We’ve all heard of the saying, “Risk versus Reward,” and for those in any business, that’s a guiding principle. Having always had limited means, I take fewer risks than most in marketing, since, by definition, risks don’t offer guarantees. I’ve had to overcome that to a degree, however, as most everything involved in promoting a book calls for risk, even of one’ s time.
Last month, I participated in an author’s panel at an event. One of the topics that came up was the profit the majority of authors make. With less experience than the other three, I sat back and listened with eagerness, wondering if my lackluster earnings were a reflection of my work. To my relief, their responses were laughs and jokes, making it clear that my meager royalty checks were not the exception.
The general public mainly hears about the big-name authors who make millions per bestseller. Like with all industries, though, the top of that pyramid is very narrow.

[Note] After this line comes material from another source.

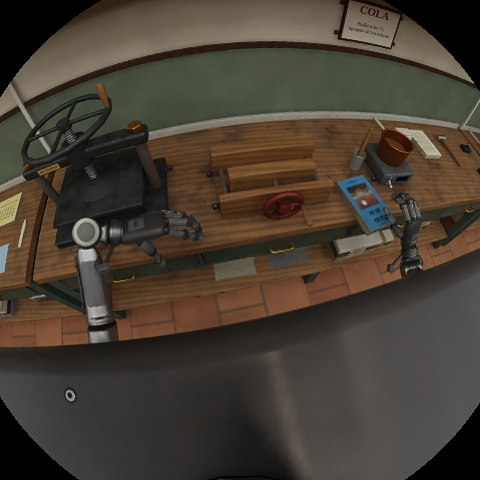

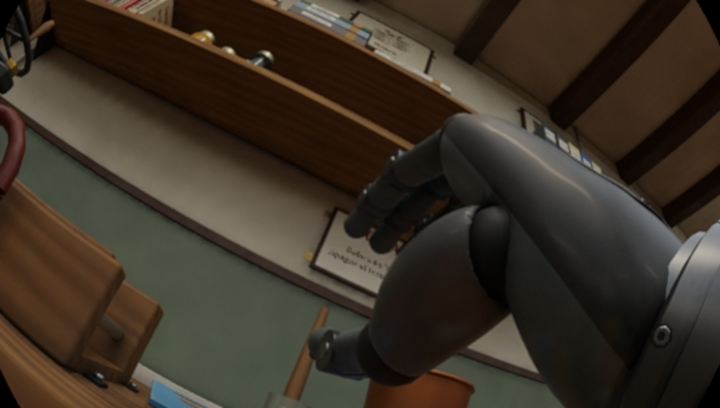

Underneath lie a plethora of contemporaries who will never see that kind of net worth.
In reality, books don’t sell like hotcakes. Today’s world provides numerous forms of entertainment, not to mention probably the widest array of literature society’s ever known. Thus, it’s difficult to attract readers to pick your book out of the growing mountain.

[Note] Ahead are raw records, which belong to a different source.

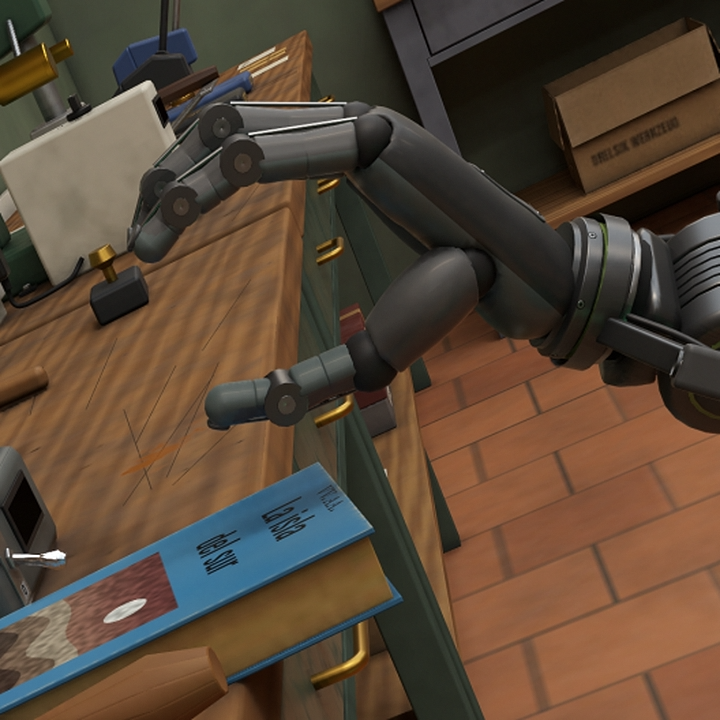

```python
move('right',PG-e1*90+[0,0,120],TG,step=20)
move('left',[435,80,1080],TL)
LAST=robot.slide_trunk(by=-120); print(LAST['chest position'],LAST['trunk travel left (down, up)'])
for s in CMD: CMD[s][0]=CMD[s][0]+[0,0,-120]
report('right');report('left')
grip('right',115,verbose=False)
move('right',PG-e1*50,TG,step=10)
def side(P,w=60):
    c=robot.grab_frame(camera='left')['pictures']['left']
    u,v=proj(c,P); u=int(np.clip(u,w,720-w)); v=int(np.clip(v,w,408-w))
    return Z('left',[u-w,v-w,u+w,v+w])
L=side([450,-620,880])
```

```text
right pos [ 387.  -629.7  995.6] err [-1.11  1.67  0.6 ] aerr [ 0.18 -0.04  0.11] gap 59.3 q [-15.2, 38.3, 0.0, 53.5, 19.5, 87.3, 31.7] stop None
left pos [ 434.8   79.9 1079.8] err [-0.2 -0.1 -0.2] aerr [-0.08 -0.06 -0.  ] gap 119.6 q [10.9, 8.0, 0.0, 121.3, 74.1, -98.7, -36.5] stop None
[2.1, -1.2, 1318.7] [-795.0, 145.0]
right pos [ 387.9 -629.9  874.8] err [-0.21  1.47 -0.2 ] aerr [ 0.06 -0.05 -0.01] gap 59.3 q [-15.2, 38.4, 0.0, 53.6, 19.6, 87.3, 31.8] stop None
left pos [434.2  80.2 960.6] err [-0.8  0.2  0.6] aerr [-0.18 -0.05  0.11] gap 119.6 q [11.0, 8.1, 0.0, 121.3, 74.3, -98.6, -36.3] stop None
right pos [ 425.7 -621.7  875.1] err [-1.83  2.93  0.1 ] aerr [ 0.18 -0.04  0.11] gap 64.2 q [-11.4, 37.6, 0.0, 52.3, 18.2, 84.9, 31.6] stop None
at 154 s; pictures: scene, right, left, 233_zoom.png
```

I became keenly aware of this at the event I mentioned above, which hosted over 150 authors. A book fair, it drew in a record high attendance. We expected a couple thousand, as in years past, so I hoped to have a steady flow of traffic at my table. With the vast supply of options, however, many of the booths—including mine—only had occasional visitors throughout the day.
I’d be lying if I said my expectations weren’t met in terms of sales. In truth, it took more money for gas to get there than I made in royalties. As far as “risk versus reward” goes, the reward didn’t win out. Or did it?
Contemplating the experience, I came to realize “rewarding” isn’t always the same as “profitable.” Profits are made in your bank account; rewards are made in your heart. The standout example from the day that illustrated that was a reaction I received from a young girl. She skimmed Forgetting My Way Back to You’s synopsis on the back cover, and to my surprise, she clutched it to her chest, telling me how excited she was to read it. During all my years of dreaming about becoming an author, I could merely imagine someone looking at my book that way.
If we just viewed writing from a monetary standpoint, it wouldn’t pass the “risk versus reward” test for a lot of us. I’d shudder to calculate how much I make per week, much less per hour. The figures would be devastating, especially if you factored in marketing.
So, aspiring authors, don’t start a novel to rake in a six or seven digit paycheck. It probably won’t happen. That’s why, as my panel agreed, writers have to enjoy their craft and find fulfillment in the dirty work—namely the solitary hours of typing and imagining. Cherish a reader’s glee when he/she discovers your works or falls in love with a character. Take the time to impart why you love what you do to young ones. Those are the real rewards of writing.